Прятавшаяся прежде по подпольям и закоулкам революционная пропаганда вышла теперь открыто на улицу, не только не опасаясь правительственного преследования, а напротив, требуя, чтобы правительство шло об руку с нею и делало ее дело. Одною из задач революционной программы полагается, например, организация кружков из учащейся молодежи. Требуется, чтобы правительство своими руками создало в университетах эту нужную для революционных целей организацию студенческих кружков, и власти исполняют это требование…

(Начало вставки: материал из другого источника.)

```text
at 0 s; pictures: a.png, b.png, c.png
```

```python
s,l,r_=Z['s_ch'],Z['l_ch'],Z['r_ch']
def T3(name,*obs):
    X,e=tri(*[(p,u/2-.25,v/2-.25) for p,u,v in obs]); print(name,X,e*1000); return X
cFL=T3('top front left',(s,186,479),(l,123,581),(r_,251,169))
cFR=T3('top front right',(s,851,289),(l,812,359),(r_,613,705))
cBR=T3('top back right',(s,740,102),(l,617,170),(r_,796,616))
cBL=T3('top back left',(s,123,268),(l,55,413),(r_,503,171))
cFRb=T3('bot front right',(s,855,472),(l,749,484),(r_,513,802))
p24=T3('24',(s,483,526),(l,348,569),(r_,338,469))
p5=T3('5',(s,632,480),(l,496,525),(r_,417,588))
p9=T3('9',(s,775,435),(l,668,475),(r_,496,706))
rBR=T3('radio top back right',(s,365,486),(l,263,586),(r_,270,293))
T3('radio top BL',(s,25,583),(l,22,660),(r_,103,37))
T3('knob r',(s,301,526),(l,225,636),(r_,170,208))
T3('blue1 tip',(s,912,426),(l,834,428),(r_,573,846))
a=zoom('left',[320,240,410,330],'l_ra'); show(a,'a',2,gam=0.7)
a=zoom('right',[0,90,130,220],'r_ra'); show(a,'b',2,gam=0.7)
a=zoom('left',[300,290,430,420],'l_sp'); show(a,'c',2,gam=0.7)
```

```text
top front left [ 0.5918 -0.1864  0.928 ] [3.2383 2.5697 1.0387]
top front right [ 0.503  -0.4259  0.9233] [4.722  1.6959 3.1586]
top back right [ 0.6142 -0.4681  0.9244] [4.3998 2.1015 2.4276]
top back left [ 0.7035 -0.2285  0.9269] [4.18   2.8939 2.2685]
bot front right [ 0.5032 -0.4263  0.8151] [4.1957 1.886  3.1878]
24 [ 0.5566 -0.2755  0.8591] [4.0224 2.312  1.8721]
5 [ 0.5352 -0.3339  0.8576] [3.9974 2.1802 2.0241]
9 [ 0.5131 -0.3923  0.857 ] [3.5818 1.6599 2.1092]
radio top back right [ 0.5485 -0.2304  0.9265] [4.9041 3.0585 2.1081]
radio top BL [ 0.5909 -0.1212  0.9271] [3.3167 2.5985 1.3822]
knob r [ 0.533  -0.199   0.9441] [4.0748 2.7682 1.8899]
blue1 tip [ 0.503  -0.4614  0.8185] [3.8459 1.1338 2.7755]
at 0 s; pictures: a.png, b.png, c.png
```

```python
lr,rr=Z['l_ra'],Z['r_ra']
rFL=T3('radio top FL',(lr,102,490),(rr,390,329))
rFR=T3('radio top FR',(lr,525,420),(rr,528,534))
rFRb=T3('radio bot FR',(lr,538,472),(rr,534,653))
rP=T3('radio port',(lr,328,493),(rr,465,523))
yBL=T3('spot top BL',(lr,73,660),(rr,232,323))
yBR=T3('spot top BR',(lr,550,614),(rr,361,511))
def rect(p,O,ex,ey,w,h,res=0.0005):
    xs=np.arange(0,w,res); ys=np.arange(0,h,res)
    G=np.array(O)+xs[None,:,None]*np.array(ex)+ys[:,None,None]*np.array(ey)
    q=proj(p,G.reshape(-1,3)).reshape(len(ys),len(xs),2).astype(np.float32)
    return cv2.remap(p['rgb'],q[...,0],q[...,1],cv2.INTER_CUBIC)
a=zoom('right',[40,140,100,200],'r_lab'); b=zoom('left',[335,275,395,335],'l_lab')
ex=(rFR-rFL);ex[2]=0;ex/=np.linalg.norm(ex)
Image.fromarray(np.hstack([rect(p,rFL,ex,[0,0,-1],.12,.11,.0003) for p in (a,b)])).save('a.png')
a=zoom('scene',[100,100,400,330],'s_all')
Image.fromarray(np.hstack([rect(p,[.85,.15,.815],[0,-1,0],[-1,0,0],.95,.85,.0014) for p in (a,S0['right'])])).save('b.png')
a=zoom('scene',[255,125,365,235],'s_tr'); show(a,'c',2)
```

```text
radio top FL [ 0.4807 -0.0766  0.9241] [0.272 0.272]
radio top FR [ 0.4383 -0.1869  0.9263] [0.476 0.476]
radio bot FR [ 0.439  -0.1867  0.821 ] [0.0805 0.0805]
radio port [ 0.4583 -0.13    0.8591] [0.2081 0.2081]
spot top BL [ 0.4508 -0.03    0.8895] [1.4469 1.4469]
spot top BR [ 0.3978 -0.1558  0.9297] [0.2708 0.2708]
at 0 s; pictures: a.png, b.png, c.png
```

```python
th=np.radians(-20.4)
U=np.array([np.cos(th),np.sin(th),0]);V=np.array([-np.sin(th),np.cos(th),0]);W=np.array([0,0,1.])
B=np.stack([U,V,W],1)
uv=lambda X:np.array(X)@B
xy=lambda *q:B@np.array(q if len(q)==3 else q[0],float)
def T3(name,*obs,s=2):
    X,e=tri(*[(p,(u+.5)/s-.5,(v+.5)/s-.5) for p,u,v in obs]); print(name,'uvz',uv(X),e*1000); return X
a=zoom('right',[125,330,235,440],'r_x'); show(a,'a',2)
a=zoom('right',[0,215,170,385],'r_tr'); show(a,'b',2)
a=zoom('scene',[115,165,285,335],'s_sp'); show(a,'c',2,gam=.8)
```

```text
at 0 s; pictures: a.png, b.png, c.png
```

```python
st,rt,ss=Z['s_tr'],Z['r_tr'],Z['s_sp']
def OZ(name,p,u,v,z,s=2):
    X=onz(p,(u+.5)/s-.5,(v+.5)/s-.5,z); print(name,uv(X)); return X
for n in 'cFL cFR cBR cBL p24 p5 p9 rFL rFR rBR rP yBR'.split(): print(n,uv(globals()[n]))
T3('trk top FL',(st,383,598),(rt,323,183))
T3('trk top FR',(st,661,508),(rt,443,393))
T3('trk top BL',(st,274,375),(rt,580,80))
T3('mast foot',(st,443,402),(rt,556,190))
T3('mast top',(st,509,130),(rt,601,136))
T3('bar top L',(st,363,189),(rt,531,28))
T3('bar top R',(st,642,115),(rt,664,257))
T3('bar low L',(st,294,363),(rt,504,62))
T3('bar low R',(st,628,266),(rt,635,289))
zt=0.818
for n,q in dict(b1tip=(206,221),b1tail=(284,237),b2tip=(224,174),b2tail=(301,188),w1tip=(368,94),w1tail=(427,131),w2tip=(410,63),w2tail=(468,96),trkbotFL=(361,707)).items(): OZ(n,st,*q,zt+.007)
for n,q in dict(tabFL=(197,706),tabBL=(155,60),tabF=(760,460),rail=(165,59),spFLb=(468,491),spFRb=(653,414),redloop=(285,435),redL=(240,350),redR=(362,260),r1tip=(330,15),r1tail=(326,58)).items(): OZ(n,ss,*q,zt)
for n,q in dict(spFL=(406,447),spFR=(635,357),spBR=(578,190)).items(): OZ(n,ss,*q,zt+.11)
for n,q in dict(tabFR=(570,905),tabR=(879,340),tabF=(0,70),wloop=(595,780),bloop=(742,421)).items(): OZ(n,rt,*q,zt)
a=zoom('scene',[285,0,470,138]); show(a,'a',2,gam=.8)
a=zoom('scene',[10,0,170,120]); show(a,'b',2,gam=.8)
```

Между «нелегальными» и «легальными» служителями крамолы разница только во внешней форме, а не в существе дела. Возмутительна была наглость Желябова, когда он на суде осмелился провозгласить людей своей партии деятелями на пользу русского народа, а самого себя «русским человеком». Но не менее возмутительна и наглость некоторой части легальной печати, провозглашающей себя органом русского общественного мнения, в то самое время когда она исполняет именно то, чего желает и добивается крамола…
Впервые опубликовано: Московские ведомости. 1881. 2 апреля. № 92.